A full survey of electronic literature’s forty years of existence would easily fill a semester, let alone a week-long Interterm course. This course will, then, be self-conscious in its brevity, and focus on giving participants a taste of this literary form and encouraging them to use it as a jumping-off-point for their own explorations. Each day will focus on one representative piece of electronic literature, exploring major topics including interactive fiction, hyperlinks, countergaming, and Flash. Participants will also read critical responses to these works and to broader concepts in electronic literature.
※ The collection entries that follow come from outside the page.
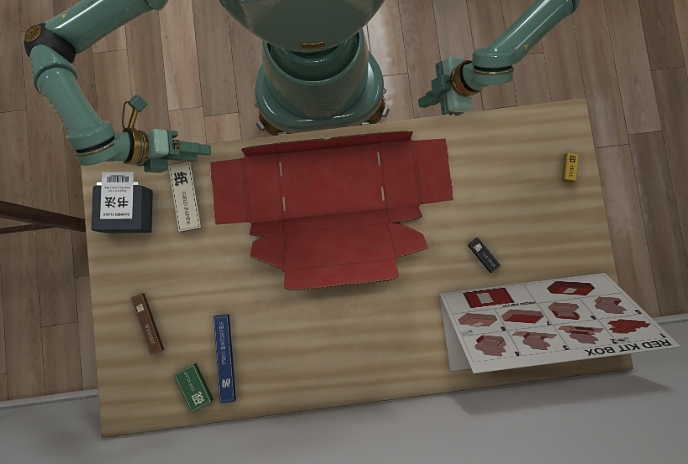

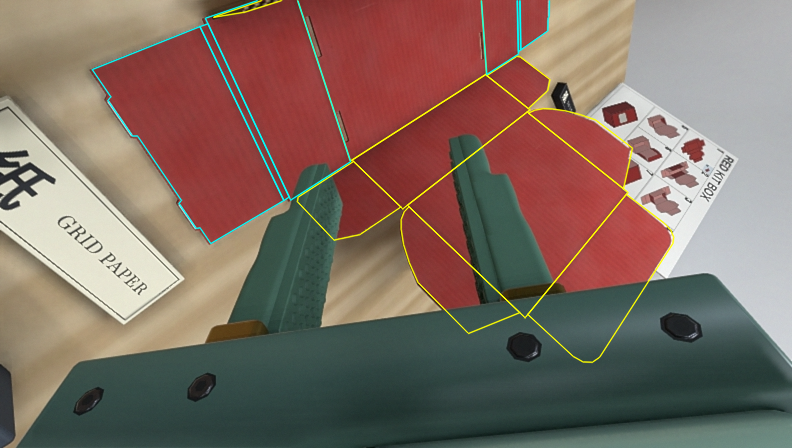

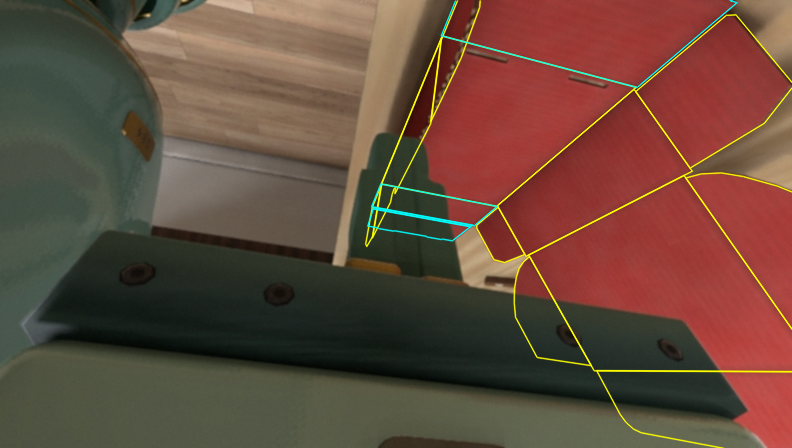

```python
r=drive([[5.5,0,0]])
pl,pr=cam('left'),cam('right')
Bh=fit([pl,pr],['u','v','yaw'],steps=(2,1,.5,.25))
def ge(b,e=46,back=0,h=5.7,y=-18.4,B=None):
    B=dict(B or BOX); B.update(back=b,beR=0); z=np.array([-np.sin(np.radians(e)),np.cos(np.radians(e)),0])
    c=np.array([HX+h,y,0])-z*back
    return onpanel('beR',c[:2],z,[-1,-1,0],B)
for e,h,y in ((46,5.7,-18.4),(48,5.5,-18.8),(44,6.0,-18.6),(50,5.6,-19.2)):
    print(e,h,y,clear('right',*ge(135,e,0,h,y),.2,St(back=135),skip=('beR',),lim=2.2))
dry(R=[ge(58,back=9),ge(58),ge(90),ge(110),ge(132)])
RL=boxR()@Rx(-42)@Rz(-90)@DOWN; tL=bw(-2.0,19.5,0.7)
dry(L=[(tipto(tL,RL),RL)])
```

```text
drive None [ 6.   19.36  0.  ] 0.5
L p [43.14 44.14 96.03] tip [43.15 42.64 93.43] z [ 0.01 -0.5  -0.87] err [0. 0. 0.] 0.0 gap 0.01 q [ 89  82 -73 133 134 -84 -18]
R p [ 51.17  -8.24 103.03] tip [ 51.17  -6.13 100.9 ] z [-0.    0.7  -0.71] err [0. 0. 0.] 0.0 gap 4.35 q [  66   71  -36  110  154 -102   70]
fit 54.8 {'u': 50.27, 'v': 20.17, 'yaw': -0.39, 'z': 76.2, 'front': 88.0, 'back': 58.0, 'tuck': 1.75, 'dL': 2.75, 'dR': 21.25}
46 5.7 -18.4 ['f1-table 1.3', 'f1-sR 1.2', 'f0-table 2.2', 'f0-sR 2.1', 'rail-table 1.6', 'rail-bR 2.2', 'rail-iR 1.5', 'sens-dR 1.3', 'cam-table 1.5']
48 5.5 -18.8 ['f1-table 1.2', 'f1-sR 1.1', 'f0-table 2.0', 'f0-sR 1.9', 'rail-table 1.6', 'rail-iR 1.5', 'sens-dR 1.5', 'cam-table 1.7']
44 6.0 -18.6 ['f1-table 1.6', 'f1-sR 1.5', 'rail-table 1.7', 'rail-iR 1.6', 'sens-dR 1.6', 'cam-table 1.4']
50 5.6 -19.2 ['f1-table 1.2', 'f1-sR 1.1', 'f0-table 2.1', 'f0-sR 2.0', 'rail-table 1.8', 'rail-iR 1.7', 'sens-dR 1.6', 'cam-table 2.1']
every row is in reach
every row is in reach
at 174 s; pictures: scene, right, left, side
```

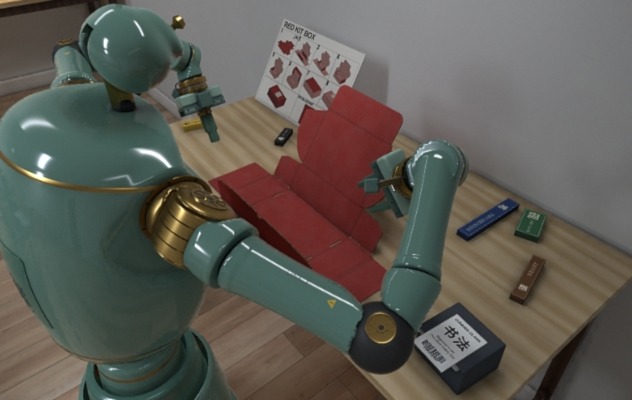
The overall goal of the course will be to help students develop vocabularies through which to critique and historicize electronic literature, and digital media more generally.
This course is a part of Five College Digital Humanities’ new series of Interterm workshops designed to introduce students to critical concepts in the digital humanities. Participants will complete a short assignment, understood as a prototype for future work, responding to course materials. This might be a paper, a video game, a Twitter bot, a performance installation—or something entirely new.
This course is not for credit, and is open to all Five College students, staff, and faculty. No prior experience required.
This course will meet from January 12th to January 16th, from 1 PM to 3 PM in Smith College’s Hillyer Digital Media Studio (Hillyer 320).
Key Text: Agrippa, a book of the dead by William Gibson, 1992.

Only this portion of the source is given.